Тут же на рундуке сидел матрос, из виска которого сочилась кровь, и он, бормоча, то раздевался догола, то снова одевался с торопливой озабоченностью. Некоторые спрятались по углам и, дрожа, молча ждали провала в бездну. (…)
Те, кто успел выбраться из жилой палубы, очумело, с искаженными лицами бегали по судну, не зная, где искать спасения. Некоторые забрались на ростры. Прапорщик запаса Мамонтов спрятался в шкафчике, в котором обыкновенно хранились снаряды для первых выстрелов 47-миллиметровой кормовой пушки. (…)

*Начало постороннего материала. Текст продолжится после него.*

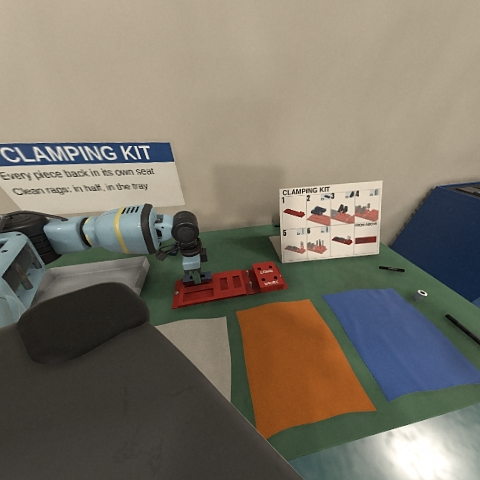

[Матросы) не могли больше выдерживать нарастающего ужаса: напряжение человеческих нервов имеет свой предел. Но и командующий состав не мог допустить бунта во время сражения, да еще на корабле, который и без того изнемогал в неравном бою. Блохин, сойдя с мостика, немедленно мобилизовал офицеров, кондукторов и унтеров. Среди происходившего вокруг безумия он начал распоряжаться с тем удивительным каменным спокойствием, каким владеют смелые укротители зверей. И началось усмирение толпы под грохот своих пушек, под разрывы снарядов, в дыму и пламени разгорающихся пожаров. Били по лицу чем попало не только (…) матросов, но и их офицеров. В них опять направили из шлангов сильные струи воды, в них стреляли из револьверов. Все это походило скорее на бред, на кошмарный сон, чем на действительность».
Новиков-Прибой некоторые сцены записывал со слов уцелевших очевидцев, стараясь восстановить реалистичную картину того, что во время боя творилось на других кораблях эскадры.

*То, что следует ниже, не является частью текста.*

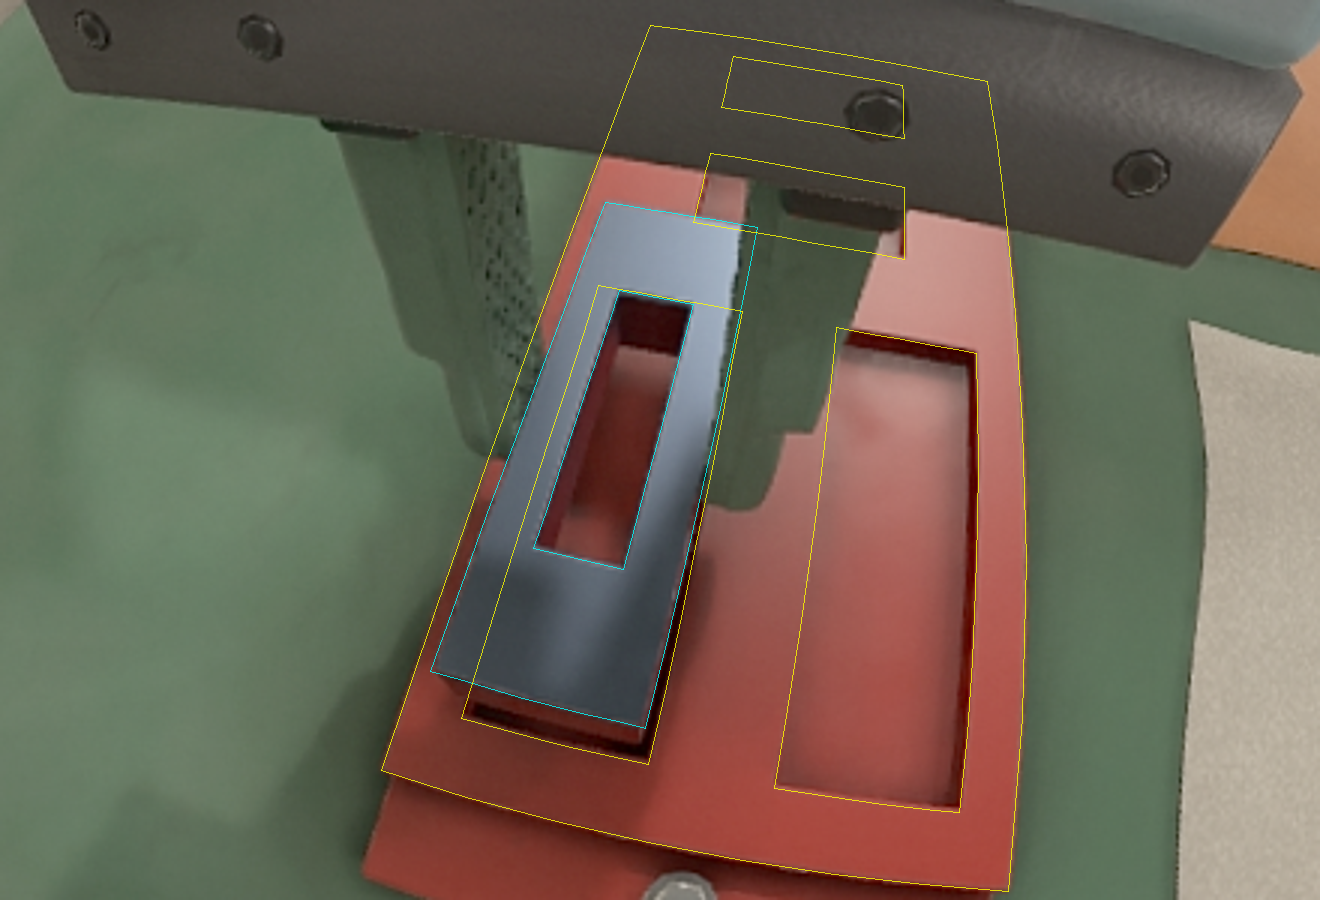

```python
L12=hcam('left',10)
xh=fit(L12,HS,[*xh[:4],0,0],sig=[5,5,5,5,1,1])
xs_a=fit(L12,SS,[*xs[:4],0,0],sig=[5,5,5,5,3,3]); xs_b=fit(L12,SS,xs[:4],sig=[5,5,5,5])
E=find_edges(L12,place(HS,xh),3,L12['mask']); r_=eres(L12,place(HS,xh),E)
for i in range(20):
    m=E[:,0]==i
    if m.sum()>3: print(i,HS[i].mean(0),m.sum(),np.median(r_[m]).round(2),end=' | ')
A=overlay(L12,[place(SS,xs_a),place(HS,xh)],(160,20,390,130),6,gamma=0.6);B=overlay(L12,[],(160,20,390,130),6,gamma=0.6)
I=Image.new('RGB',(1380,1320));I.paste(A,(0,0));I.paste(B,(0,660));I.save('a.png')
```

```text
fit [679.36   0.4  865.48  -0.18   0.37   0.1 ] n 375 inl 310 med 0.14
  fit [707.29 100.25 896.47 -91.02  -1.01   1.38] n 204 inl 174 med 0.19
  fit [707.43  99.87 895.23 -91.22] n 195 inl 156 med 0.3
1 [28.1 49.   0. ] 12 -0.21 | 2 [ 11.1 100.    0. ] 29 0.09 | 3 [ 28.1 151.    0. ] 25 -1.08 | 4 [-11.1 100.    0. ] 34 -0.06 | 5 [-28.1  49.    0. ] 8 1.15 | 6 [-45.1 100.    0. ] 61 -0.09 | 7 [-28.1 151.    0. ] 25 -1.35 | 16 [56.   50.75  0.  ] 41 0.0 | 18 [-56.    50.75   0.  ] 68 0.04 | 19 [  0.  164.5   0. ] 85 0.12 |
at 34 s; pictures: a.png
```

Записывал, я думаю, с пониманием.
Страшно другое — потом, когда люди пришли в себя, никто не косился в сторону товарищей, отличавшихся буйством, не напоминал им их дикого поведения: Потому что все понимали то состояние, в котором они находились, всем оно было знакомо. Иначе было нельзя!
Подобное поведение в тот момент было ЕСТЕСТВЕННЫМ (если вообще естественной можно назвать войну). Вот это и есть самое страшное на войне.
И выбитую ударом офицерского сапога челюсть, или голову, расшибленную об угол в момент безумного метания, или вырванный человеческим укусом из ноги кусок мяса — тоже можно считать боевым ранением. ЭТО РАНЫ, ПОЛУЧЕННЫЕ В БОЮ!
Вот только потом о таких ранах стараются не распространяться. И лишь понимающе переглядываются друг с другом в парадном строю, при вручении Георгиевских крестов или Золотых Звезд Героя. Разговаривают глазами: «Ты помнишь?» — «Помню…»
И на вопросы о происхождении подобных боевых шрамов отмалчиваются, или выдумывают небылицы.